U.S. Rep. Collin Peterson, one of the nation's few Democrats representing a Republican leaning district, will announce Monday whether he plans to run for a 13th term.

The signs point toward a bid to keep the office he has won, against the odds, since 1990. He has told some Minnesota Democrats he plans launch a re-election campaign Monday. Last week, a source close to Peterson also told the Star Tribune he expected Peterson would run.

If those signals are correct, the 10 a.m. appearance at Moorhead Center Mall is likely to disappoint national Republicans who had hoped a Peterson retirement would clear the way for an easy midterm election pick up in the western Seventh District.

Without Peterson on the ballot, many Democrats have acknowledged, they would struggle to keep the seat this year. With him on the ballot, many Republicans say their quest to capture it becomes far more difficult.

Peterson, is an increasingly rare breed in Washington, one of a handful of members of the so-called "Blue Dog" coalition, made up of conservative Democrats who oft buck their party, left in office. Many others have been defeated, left congress or announced plans to retire.

In 2012, Republican presidential candidate Mitt Romney won 54 percent of the vote in Peterson's district, which hugs Minnesota's borders with North and South Dakota. About two thirds of the state legislators from the district are Republicans.

And yet, Peterson swept to victory with 60 percent of the vote in 2012.

Peterson himself has given cryptic answers for months about whether he plans to vie for another term.
"I'm telling people that I'm running until I'm not," Peterson told the Star Tribune Wednesday.

Republicans have hammered the 69-year-old since he won his last term. They have run radio ads against him, and last month launched a bogus 'Collin Peterson for Congress' site sponsored by the National Republican Congressional Committee.

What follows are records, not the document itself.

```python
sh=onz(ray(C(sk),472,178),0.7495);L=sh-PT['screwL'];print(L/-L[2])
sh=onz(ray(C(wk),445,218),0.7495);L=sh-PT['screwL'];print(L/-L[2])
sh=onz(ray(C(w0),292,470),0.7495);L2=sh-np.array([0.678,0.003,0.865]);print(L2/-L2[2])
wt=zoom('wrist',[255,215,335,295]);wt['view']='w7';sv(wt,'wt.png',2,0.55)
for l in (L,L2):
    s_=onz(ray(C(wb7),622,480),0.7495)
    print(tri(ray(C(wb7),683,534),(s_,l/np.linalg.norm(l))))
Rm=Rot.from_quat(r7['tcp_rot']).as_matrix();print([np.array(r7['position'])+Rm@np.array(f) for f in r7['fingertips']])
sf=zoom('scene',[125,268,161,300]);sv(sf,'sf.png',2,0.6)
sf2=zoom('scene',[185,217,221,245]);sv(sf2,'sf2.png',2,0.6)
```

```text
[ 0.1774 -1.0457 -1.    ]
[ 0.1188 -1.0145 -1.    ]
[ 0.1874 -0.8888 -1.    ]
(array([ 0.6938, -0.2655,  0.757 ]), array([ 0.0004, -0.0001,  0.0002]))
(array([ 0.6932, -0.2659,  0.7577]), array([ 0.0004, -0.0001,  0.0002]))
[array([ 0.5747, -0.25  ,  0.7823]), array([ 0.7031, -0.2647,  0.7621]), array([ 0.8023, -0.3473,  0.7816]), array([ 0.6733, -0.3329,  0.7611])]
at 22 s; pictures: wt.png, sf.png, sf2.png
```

Peterson said in February that the GOP efforts were likely to backfire: "If they had left me alone, I might've retired by now."

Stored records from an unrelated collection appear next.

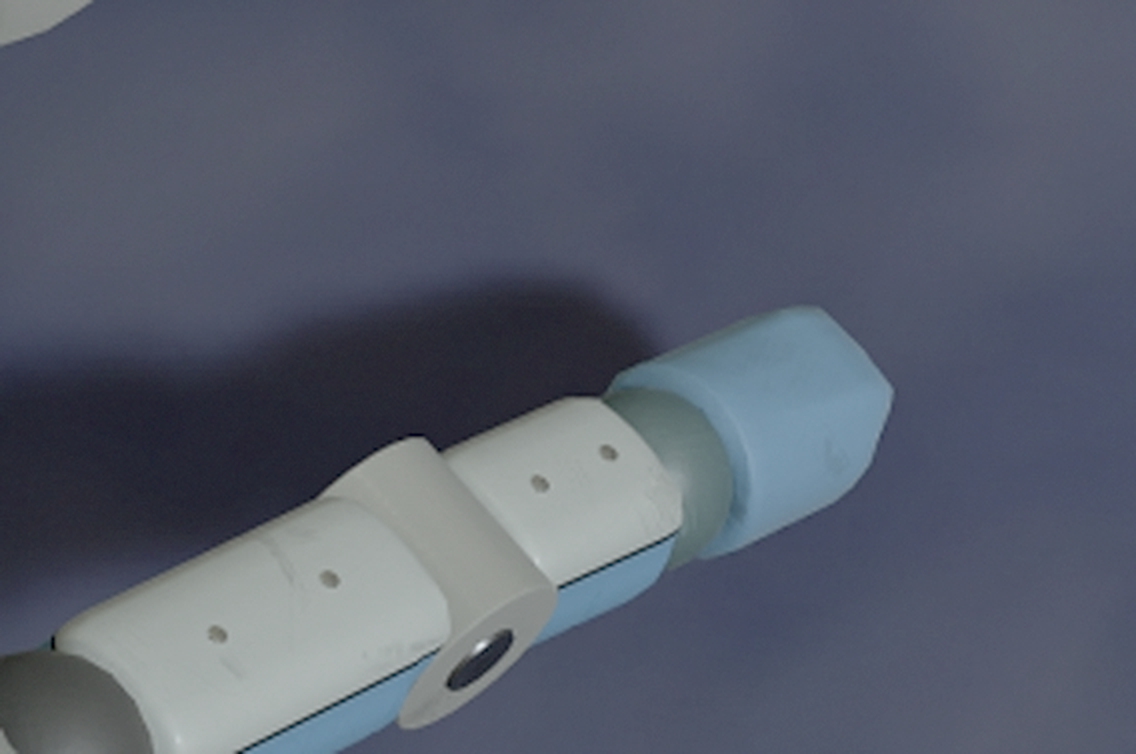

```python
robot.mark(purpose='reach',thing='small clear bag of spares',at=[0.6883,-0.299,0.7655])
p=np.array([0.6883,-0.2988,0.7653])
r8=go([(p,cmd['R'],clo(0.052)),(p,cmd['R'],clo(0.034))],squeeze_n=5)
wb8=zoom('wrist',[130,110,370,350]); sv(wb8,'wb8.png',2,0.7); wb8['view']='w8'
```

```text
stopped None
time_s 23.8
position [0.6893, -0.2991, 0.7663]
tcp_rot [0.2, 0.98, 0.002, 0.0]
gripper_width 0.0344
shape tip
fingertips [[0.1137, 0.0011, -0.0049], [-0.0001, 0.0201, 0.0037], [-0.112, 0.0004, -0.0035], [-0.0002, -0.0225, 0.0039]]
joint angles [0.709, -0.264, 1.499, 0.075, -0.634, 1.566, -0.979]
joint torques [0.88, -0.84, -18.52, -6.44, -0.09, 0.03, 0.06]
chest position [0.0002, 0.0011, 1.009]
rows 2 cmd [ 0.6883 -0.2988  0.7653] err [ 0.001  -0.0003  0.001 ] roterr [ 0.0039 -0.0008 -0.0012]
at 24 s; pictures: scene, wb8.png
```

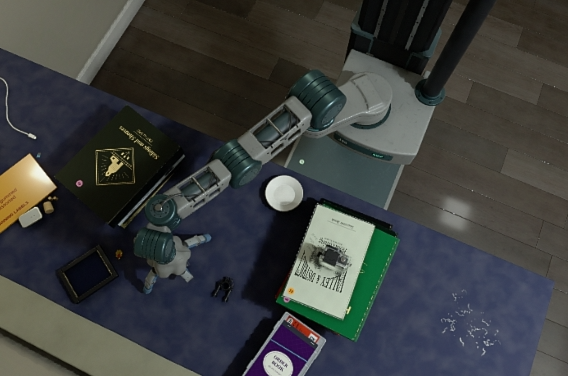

Republican state Sen. Torrey Westrom, of Elbow Lake, is running for the seat.

A Republican-sponsored poll last month found that Peterson has a high approval rating in the district and led Westrom, until those participating in the poll were told good things about Westrom's biography. Then Westrom took the lead. The poll also found that those who believed it was time for a new person to represent the district outnumbered those who said Peterson deserved re-election. A significant number said they were unsure.